Как он может говорить это так небрежно, будто я рядовая читательница или поклонница?
— Слышала, — осторожно ответила Сильвия. — И поздравляю вас с решением судьи Вулси.
— Да, — сказал он задумчиво, почти растерянно. — Я очень доволен. Как и мистер Серф. Он во всеуслышание повторил ваши с мисс Андерсон и мисс Хип слова, что роман следует воспринимать как искусство. Вы, Сильвия, вместе с ними первыми бросились на защиту романа.
Даже после всего, что произошло между ними, Сильвия не смогла устоять против его комплимента, и ее сердце расцвело гордостью. Она и Маргарет с Джейн, безусловно, были первыми. Какое это неповторимо прекрасное чувство, что тебе в чем-то принадлежит первенство.
— Но, видимо, никто не способен понять, как много значат для меня слова судьи Вулси. А вот вы, думаю, способны.
Боже мой, он говорит так, словно
— Кто-кто, а я понимаю, — ответила Сильвия Джойсу. — Его слова для меня тоже значили очень много.
Когда она в кафе «Луп» читала американскую газету, где сообщалось о решении суда, то смахивала с глаз набегавшие слезы.
— В работе над «Улиссом» Джойс стремился к серьезному эксперименту с новым, если не сказать абсолютно новаторским, литературным жанром — написал судья Вулси в пояснительной части и подробно перечислял все, что вызывает восхищение в романе.

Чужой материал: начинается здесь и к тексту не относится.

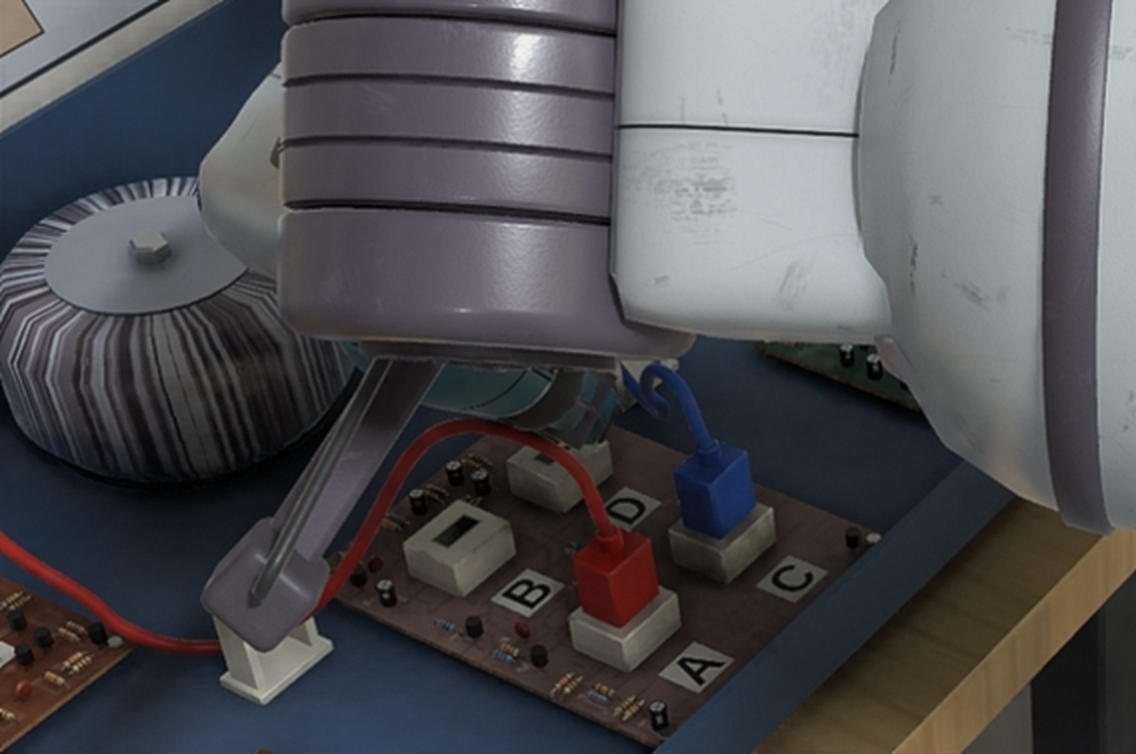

— Но, насколько я понимаю, рассмотрение еще идет?
— Федеральный прокурор подает апелляцию, — пояснил Джойс, сохраняя удивительно ровный, почти безразличный тон. — Однако мистер Серф уверил меня, что судьи Лернед и Огастес Хэнды благожелательно настроены к нашей книге.

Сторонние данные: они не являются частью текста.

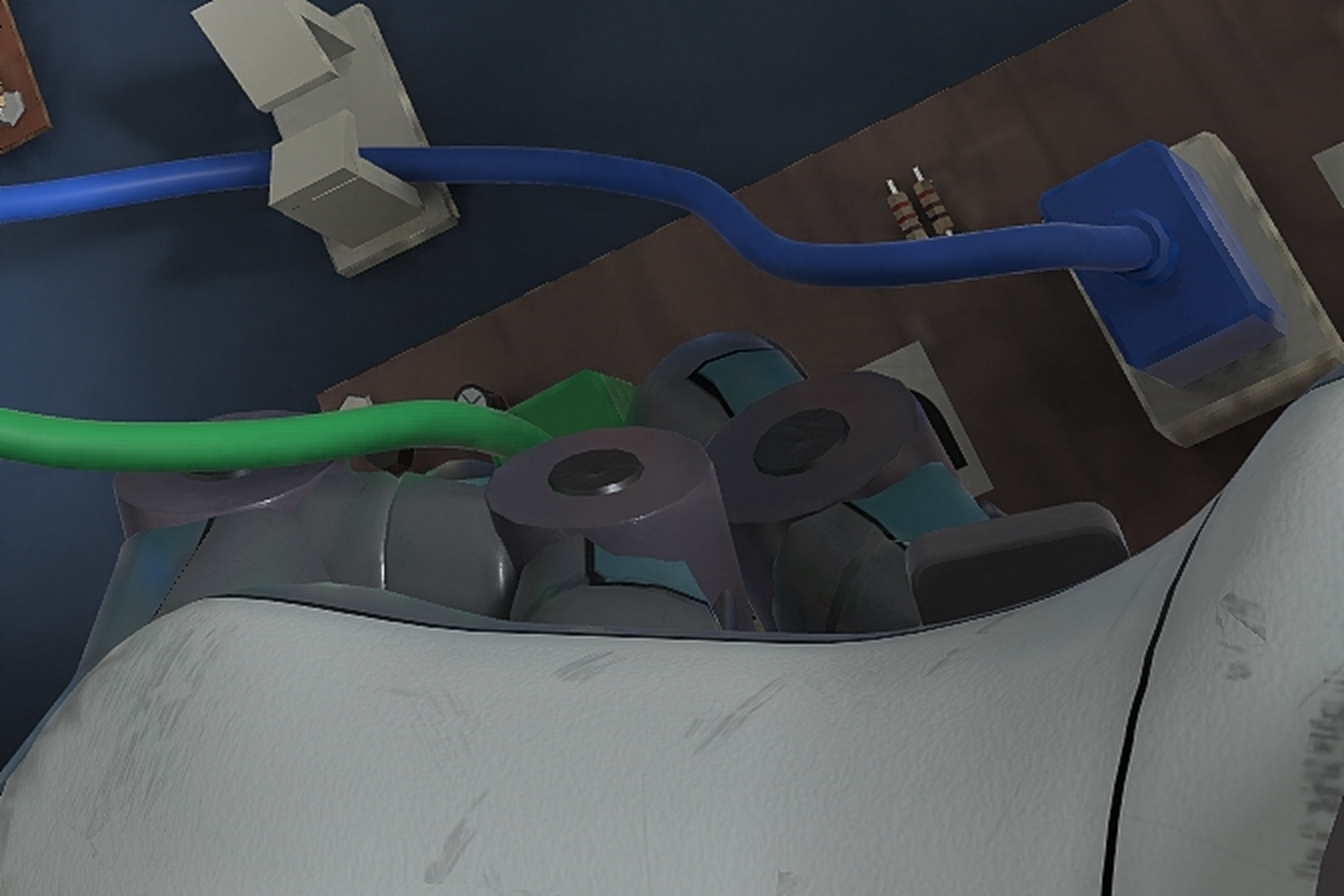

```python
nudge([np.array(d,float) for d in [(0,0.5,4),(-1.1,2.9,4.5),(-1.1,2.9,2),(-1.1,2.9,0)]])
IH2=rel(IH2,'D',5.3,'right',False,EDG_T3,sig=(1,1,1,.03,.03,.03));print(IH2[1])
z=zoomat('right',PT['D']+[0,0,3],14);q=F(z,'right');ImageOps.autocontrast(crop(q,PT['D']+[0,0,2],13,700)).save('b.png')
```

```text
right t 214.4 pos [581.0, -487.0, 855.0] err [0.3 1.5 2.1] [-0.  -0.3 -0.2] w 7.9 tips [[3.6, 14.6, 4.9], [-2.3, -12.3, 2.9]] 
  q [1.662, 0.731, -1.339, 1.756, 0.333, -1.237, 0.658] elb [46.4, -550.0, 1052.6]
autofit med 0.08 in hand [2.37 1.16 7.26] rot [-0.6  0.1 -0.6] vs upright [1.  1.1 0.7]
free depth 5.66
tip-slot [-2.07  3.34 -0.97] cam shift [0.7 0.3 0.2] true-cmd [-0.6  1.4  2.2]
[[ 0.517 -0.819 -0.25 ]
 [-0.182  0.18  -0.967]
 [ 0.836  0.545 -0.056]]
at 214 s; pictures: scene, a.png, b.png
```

Нашей книге. Его и Серфа? Или его и моей?
— В любом случае я желаю вам всего самого наилучшего. — Сильвия говорила искренне, слова шли из самой глубины ее растаявшего любящего сердца.
— Ну-с, теперь расскажите, что новенького у вас.
— О, у нас тут все как всегда, правда, — зачастила Сильвия, не очень представляя себе, какими новостями нынешнего на редкость оживленного года стоит с ним поделиться; ей казалось, что теперь они едва знакомы. — Эрнест приезжает-уезжает, как за ним и водится, но у меня такое впечатление, что в их с Полиной союзе не все гладко. Мы с Адриенной подружились с Вальтером Беньямином и его юной подругой, фотографом Жизель Фройнд. Ах да, теперь у нас постоянно бывает Генри Миллер. Хотите верьте, хотите нет, а у него тот же литературный агент, что у Гертруды.
— Вы об этом минотавре Латинского квартала? — переспросил Джойс чуть громче, явно оживляясь. — Слышал, ее последняя книжка весьма ренегатского свойства, да и написана-то исключительно, чтобы подзаработать.
— Вы про «Автобиографию Элис Би Токлас»? Мне показалось, что она очень хороша. И потом, не все то ренегатство, что пользуется популярностью.
— Я ничего не имею против великих талантов, кто, претерпев великие страдания, приобретает популярность. Но специально менять свой стиль на потребу публике? — Он покачал головой в знак неодобрения.
— Не уверена, что она сделала именно это, — возразила Сильвия, задумавшись, впервые ли она решилась не согласиться с Джойсом в вопросе литературы, и притом так открыто. Правда, она не высказала своих подозрений, что читающая публика, пожалуй, уже вполне свыклась с прозой в свойственном Гертруде стиле — в котором писал и он сам. Их произведения уже не так ошеломляли и эпатировали, как в послевоенные годы. Видимо, наставала пора другим писателям потрясать основы. Взять, например, молодого Генри Миллера. Вместо всего этого она только заметила: — Допускаю, что в «Автобиографии» Гертруда, возможно, и правда несколько сгладила свой стиль, однако он по-прежнему узнаваем.